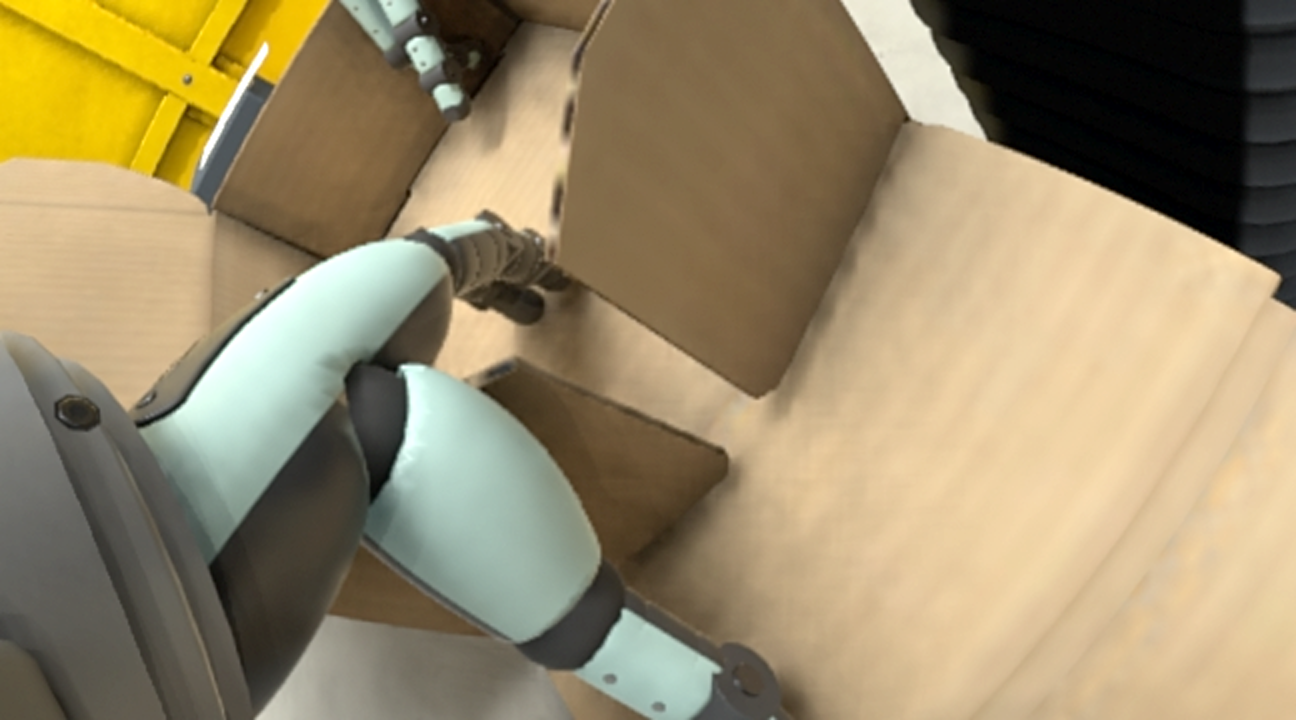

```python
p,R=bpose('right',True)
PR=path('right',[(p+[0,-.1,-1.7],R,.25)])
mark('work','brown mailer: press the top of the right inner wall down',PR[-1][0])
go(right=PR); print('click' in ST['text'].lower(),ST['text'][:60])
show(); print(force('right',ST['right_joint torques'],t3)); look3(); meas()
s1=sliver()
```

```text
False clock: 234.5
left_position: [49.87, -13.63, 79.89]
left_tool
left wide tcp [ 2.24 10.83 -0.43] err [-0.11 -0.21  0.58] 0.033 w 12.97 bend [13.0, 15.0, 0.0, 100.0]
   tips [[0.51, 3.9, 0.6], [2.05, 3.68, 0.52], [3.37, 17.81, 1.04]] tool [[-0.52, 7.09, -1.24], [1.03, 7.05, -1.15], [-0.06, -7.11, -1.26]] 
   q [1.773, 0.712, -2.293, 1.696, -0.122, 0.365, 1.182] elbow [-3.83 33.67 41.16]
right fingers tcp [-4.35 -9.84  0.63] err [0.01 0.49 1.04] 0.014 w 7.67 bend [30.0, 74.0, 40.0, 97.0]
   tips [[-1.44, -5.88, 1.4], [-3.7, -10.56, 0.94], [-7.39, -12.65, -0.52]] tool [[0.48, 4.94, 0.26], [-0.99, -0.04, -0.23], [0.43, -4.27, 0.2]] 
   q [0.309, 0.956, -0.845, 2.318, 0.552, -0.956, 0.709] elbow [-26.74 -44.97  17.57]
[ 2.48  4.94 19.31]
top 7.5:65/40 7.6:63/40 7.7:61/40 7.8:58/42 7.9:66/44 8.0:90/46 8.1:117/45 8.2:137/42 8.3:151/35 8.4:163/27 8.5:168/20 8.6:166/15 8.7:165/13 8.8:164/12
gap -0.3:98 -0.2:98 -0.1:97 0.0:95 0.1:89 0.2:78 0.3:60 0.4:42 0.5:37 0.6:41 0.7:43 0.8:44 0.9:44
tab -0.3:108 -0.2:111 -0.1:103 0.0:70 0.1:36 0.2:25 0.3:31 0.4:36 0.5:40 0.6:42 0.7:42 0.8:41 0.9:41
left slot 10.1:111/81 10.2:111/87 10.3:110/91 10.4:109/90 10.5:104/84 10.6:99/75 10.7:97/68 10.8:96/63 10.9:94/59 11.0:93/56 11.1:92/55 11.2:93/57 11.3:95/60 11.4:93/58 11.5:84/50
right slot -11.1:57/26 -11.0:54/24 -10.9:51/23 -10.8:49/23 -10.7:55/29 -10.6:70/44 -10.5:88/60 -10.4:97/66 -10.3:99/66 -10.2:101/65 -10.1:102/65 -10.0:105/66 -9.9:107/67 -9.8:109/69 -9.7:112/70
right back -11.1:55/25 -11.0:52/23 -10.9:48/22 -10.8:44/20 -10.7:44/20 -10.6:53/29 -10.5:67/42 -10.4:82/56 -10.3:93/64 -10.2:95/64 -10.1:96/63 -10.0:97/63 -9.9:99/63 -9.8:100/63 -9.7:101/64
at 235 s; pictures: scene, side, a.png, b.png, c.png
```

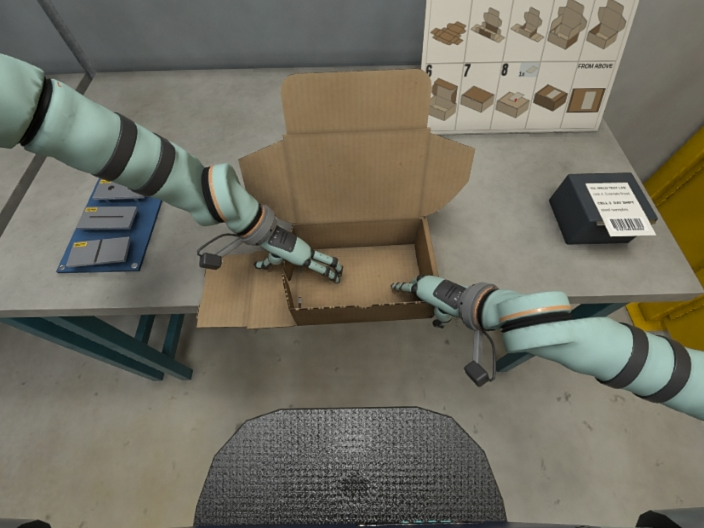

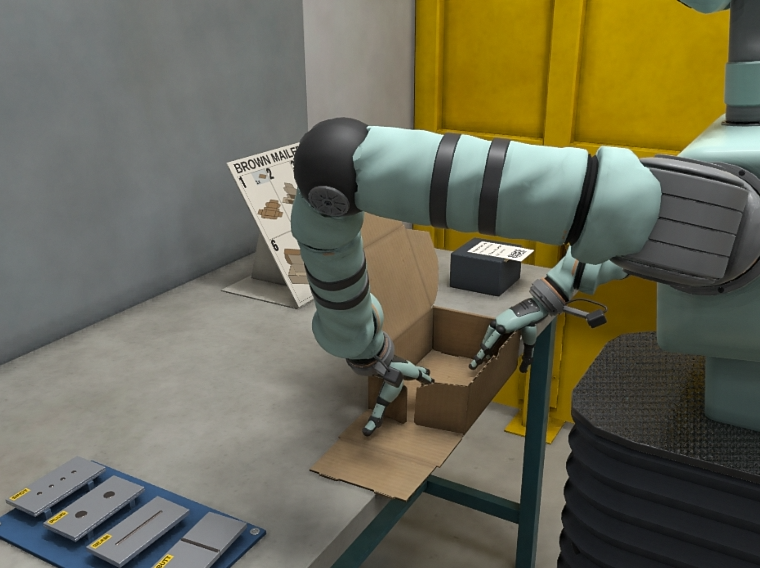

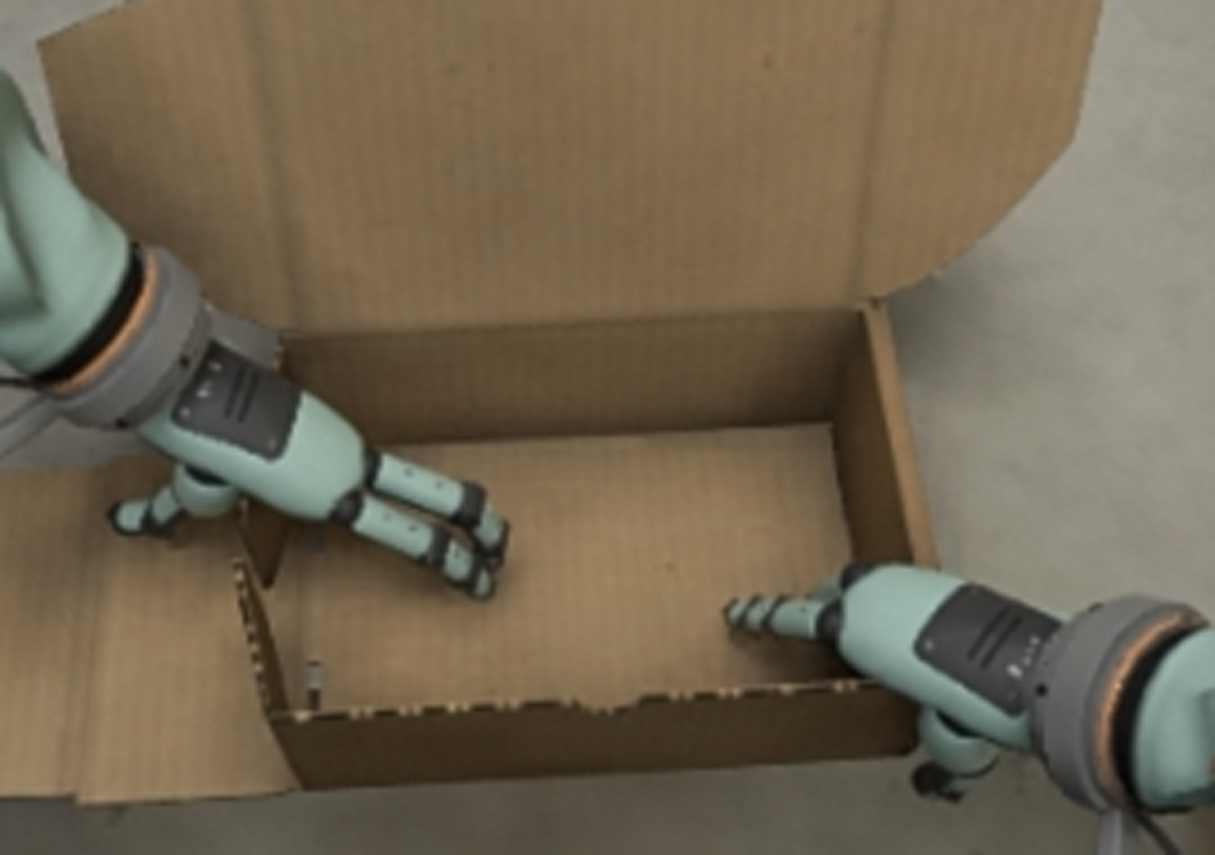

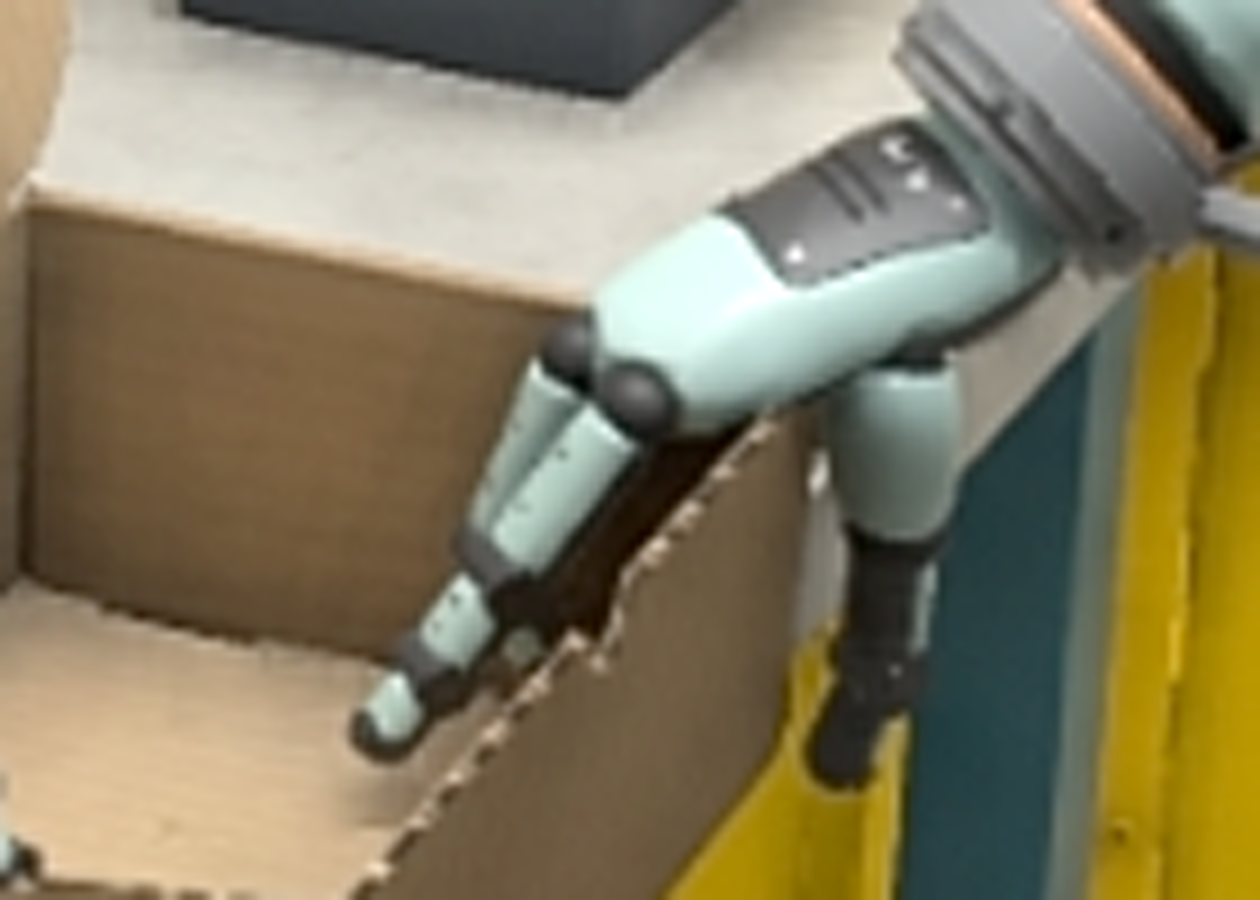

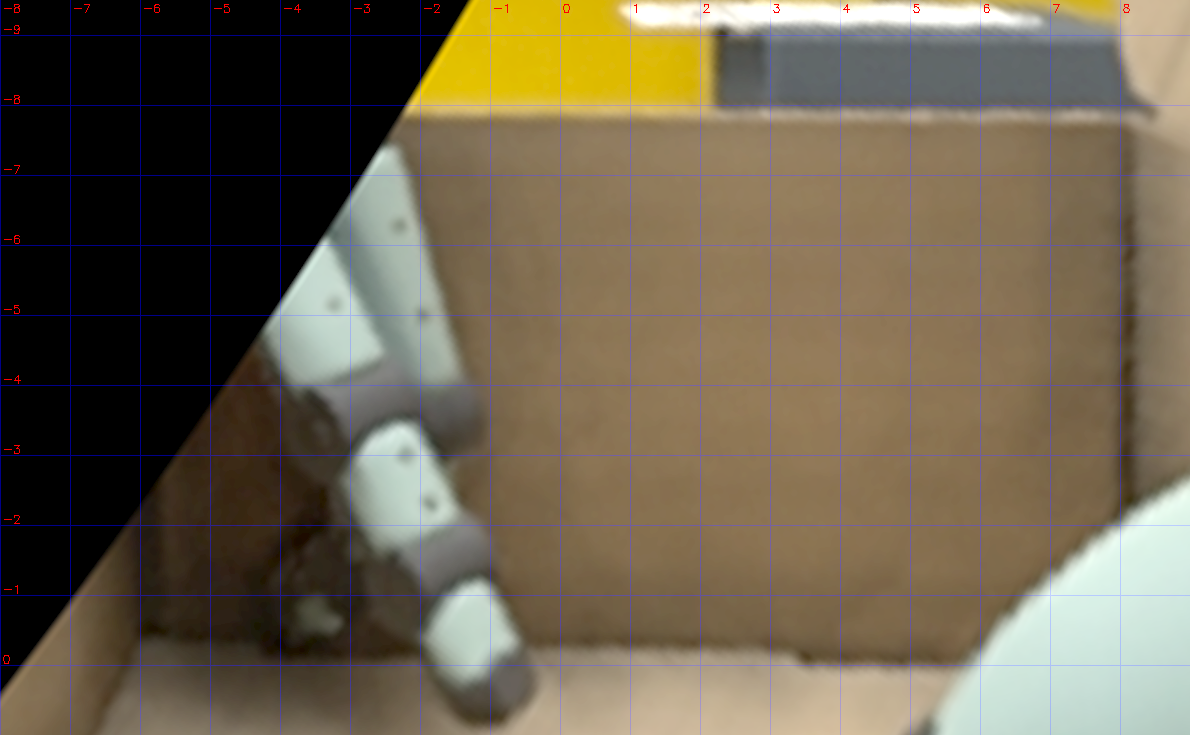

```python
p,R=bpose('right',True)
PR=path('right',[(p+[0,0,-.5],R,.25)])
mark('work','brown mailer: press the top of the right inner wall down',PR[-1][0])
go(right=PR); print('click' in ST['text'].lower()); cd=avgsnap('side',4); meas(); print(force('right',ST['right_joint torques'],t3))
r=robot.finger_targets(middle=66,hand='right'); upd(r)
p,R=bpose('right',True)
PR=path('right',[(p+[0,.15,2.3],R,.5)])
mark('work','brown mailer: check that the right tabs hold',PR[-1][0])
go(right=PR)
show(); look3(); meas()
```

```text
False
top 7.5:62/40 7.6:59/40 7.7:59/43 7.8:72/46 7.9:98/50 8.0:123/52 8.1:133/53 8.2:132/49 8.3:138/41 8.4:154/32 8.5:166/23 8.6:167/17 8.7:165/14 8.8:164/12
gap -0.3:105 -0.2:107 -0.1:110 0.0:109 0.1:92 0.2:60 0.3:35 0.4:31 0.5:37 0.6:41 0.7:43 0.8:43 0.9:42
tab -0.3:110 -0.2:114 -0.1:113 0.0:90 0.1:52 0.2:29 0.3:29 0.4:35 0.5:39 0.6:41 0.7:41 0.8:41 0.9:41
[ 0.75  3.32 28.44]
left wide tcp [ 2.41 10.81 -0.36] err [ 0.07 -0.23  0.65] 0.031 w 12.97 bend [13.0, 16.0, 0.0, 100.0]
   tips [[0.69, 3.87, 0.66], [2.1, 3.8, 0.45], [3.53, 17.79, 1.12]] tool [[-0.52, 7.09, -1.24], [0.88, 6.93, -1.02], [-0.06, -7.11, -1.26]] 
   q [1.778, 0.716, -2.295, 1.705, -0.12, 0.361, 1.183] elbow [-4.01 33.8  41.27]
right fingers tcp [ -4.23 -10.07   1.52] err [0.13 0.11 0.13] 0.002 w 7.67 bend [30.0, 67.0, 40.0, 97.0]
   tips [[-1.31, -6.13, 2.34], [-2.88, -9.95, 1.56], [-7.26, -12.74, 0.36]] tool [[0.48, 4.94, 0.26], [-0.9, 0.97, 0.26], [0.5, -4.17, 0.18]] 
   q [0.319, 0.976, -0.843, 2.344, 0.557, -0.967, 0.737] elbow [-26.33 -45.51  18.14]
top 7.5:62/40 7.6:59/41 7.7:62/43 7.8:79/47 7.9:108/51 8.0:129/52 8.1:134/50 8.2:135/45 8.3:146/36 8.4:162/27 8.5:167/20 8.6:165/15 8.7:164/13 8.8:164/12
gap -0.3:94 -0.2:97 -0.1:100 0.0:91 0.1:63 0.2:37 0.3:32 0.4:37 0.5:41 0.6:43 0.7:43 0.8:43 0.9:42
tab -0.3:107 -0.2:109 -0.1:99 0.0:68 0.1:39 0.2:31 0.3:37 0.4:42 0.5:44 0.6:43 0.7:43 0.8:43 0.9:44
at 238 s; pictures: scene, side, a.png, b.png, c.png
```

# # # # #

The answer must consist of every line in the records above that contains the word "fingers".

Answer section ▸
right fingers tcp [-4.35 -9.84  0.63] err [0.01 0.49 1.04] 0.014 w 7.67 bend [30.0, 74.0, 40.0, 97.0]
right fingers tcp [ -4.23 -10.07   1.52] err [0.13 0.11 0.13] 0.002 w 7.67 bend [30.0, 67.0, 40.0, 97.0]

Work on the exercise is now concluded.